Finding cause of fatal power plant blast may be 'slow': official
 

 

Charlottesville, Virginia (Platts)--9Feb2010/503 pm EST/2203 GMT

  

It may be days before investigators can pinpoint the cause of Sunday's fatal explosion at a natural gas- and fuel oil-fired power plant that was under construction in Middletown, Connecticut, a deputy fire marshal on the scene said Tuesday.

"We still don't know what happened. It is going to be a slow methodical process. There is a lot of debris," said Al Santostefano, deputy fire marshal for the Middletown Fire Department, which is investigating the incident, along with the Connecticut State Police and Office of the State Fire Marshal.

"When we investigate a house fire, a little house fire, it takes hours and sometimes a whole day," he said.

Santostefano said investigators have found nothing to indicate any criminal activity led to the blast that killed five workers and injured at least fourteen, as the 620-MW Kleen Energy plant reportedly purged a natural gas line. They are, however, treating it as a crime scene and limiting access to preserve evidence, he said.

A US Chemical Safety Board team and other investigators were turned away from the site Monday because local investigators were concerned evidence would be trampled and destroyed, he said. About 50 people from various agencies were at the site Tuesday, but not all were being allowed into the area of the explosion.

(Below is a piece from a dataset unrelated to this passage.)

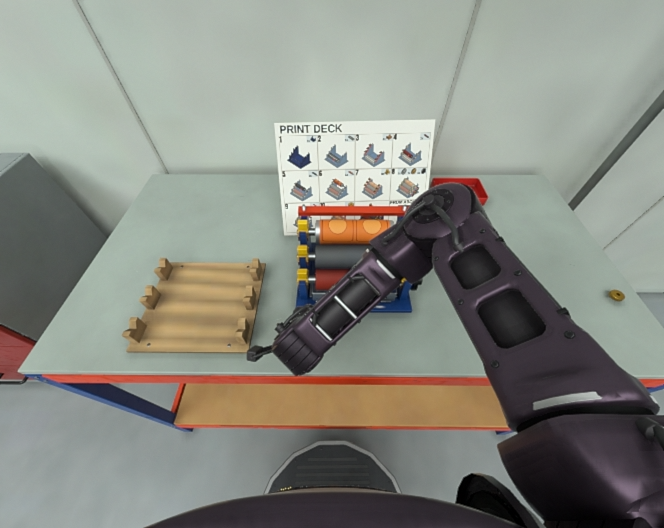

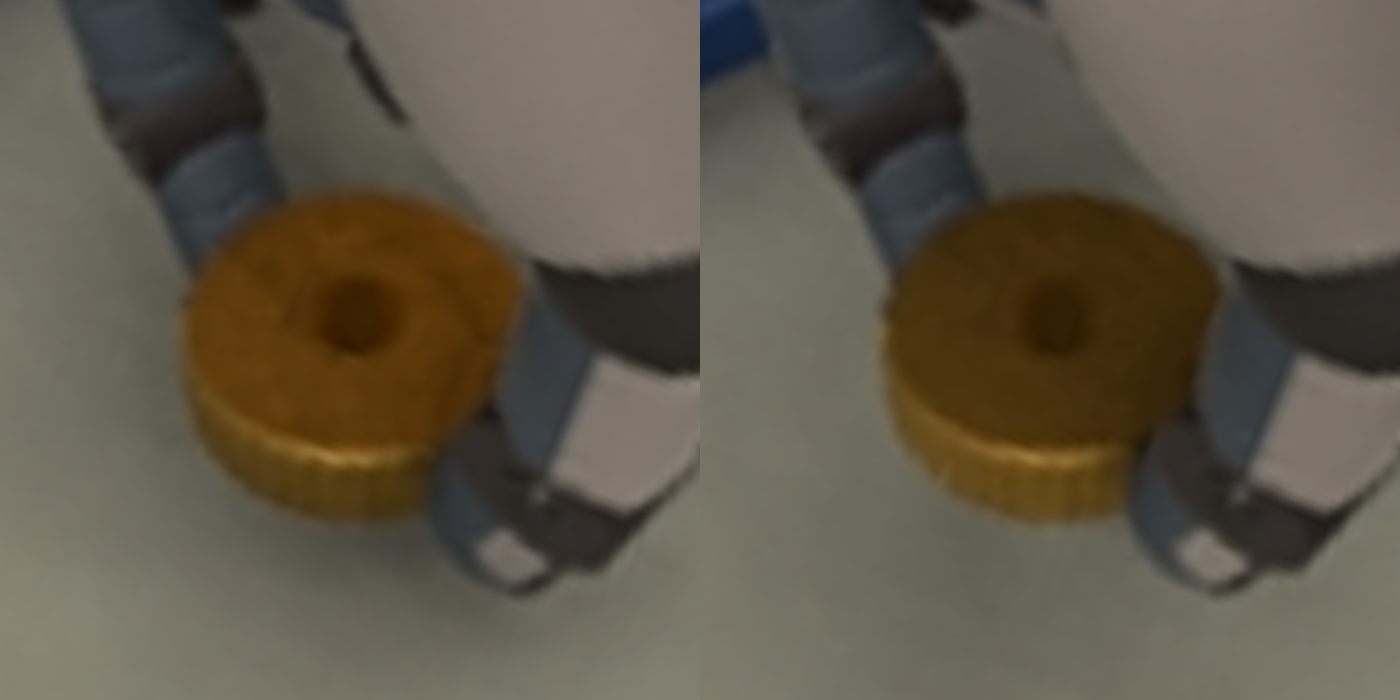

CSB spokesperson Daniel Horowitz said Tuesday afternoon that his seven-person team now had "limited access." Horowitz said "the primary issues now relate to access to witnesses and particularly to physical evidence from the site." The US Occupational Safety and Health Administration had been allowed onsite Sunday, Horowitz said. "We believe OSHA and others should be there and the CSB should have been there from the beginning as well," he said.

Local investigators are focusing on the origin of the blast now that they have accounted for all plant workers who were supposed to be at the site Sunday, according to a statement issued Tuesday afternoon by Middletown Mayor Sebastian Giuliano.

Meanwhile, investigators were preparing for a snow storm expected to hit Connecticut Wednesday, which may slow the inspection. Fire officials and other workers were trying to remove hazards and conduct GPS mapping of cylinders and other damaged equipment before the snow begins, according to Giuliano.

Santostefano said it is not clear yet whether the snow storm will require investigators to halt their work.

The team has yet to determine the extent of damage to the combustion turbines, he added, because they are focused on finding the cause of the explosion first.